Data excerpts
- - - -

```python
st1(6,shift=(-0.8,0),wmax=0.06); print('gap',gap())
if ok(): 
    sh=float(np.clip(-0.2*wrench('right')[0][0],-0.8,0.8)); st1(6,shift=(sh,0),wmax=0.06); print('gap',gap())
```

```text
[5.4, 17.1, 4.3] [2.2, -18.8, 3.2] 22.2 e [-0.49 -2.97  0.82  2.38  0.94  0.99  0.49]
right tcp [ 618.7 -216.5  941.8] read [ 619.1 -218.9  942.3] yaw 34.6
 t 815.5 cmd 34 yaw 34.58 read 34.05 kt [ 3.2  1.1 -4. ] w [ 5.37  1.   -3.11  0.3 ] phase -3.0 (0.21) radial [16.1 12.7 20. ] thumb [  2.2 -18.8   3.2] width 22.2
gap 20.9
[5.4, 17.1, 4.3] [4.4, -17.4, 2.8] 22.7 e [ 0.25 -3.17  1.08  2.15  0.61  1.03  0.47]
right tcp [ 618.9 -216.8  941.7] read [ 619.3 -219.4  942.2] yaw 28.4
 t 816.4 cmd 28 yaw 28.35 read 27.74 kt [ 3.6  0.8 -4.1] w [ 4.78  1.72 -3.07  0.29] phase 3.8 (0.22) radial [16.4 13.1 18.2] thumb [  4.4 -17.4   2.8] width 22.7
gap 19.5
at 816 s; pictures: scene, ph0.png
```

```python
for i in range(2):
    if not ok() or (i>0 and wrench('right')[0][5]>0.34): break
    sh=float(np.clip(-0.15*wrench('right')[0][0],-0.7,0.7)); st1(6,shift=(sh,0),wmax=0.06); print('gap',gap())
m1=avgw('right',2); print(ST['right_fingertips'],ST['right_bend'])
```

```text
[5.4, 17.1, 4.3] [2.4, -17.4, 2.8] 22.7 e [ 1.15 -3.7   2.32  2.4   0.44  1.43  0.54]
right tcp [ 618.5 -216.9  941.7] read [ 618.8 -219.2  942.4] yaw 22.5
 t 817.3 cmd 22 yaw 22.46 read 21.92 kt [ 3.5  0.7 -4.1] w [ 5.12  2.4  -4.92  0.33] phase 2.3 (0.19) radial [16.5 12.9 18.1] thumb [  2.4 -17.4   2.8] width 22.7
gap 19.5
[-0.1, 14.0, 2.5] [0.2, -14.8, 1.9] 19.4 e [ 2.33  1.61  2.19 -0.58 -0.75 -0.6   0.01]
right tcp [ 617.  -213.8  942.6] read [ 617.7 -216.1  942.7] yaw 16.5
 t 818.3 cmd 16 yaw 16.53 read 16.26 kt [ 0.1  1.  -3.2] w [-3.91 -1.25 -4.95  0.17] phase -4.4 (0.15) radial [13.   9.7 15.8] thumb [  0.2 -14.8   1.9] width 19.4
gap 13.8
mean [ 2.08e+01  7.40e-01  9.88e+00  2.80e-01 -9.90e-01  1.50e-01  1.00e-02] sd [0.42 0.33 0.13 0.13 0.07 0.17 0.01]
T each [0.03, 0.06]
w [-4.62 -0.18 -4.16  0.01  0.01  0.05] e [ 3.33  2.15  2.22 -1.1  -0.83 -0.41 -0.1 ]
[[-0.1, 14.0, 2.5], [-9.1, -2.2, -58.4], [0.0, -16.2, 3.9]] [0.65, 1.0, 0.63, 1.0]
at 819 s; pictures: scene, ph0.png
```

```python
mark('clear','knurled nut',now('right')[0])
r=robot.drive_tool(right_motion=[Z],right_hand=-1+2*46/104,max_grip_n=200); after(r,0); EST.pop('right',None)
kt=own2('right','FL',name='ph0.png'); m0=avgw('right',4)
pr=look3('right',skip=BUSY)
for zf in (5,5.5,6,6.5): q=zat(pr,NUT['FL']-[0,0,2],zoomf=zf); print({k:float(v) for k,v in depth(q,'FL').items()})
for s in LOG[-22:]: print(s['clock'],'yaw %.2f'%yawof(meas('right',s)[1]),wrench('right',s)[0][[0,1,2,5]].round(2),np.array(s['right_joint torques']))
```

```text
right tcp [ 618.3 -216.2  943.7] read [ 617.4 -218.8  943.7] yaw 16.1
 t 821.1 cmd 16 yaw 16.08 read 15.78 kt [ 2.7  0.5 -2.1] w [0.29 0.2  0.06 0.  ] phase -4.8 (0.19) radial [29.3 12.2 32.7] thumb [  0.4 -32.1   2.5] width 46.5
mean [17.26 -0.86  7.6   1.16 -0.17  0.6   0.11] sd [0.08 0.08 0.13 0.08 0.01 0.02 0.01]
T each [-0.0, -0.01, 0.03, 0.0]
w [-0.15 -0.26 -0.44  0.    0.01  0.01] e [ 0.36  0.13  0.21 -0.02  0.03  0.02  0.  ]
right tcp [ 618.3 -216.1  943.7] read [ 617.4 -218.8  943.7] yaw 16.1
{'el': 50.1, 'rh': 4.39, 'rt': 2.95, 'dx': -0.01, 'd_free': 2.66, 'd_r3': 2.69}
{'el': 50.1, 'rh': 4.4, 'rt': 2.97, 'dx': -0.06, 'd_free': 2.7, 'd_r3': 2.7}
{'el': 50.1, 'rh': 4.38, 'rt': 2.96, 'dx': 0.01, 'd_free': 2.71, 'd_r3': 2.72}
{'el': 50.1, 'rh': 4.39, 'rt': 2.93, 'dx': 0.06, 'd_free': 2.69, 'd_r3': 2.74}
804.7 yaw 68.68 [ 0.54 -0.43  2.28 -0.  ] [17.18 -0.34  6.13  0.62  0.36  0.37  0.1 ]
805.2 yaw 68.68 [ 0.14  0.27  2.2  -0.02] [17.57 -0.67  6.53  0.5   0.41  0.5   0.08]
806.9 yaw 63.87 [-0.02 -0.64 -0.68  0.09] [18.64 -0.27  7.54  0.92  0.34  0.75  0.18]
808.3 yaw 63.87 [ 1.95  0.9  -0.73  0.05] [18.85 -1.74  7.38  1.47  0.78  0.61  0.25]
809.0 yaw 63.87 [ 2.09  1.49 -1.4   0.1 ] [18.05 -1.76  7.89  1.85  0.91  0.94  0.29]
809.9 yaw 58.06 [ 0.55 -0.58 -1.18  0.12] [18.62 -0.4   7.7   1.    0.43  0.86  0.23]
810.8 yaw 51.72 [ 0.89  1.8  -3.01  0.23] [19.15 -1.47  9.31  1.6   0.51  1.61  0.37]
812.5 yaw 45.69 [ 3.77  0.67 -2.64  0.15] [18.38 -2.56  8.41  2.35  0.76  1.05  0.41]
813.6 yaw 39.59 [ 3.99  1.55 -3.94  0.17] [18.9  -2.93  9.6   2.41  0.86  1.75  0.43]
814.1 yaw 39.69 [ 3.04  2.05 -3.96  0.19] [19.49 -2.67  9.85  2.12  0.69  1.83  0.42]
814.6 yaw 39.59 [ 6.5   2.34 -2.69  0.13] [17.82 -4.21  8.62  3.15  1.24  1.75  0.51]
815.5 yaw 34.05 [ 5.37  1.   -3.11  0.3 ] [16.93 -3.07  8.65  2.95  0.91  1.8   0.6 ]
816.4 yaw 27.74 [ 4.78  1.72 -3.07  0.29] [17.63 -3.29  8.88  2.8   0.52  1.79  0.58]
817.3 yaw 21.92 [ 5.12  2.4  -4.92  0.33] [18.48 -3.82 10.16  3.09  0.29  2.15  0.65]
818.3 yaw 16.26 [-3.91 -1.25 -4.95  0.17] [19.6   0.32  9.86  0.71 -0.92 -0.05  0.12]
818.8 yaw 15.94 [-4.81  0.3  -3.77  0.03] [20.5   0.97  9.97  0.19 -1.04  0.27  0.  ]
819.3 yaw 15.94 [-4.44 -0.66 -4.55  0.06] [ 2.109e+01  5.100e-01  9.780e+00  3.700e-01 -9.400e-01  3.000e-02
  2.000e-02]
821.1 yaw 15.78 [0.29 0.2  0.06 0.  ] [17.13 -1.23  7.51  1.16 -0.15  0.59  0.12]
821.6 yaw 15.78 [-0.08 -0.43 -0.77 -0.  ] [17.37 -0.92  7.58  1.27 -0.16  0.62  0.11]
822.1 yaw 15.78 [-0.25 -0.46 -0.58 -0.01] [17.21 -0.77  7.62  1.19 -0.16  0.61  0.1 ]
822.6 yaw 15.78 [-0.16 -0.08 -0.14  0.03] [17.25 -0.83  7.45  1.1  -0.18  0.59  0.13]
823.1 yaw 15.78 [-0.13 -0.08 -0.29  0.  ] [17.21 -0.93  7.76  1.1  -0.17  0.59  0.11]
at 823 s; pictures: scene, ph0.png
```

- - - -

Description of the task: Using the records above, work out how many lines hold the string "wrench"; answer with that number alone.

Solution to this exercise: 4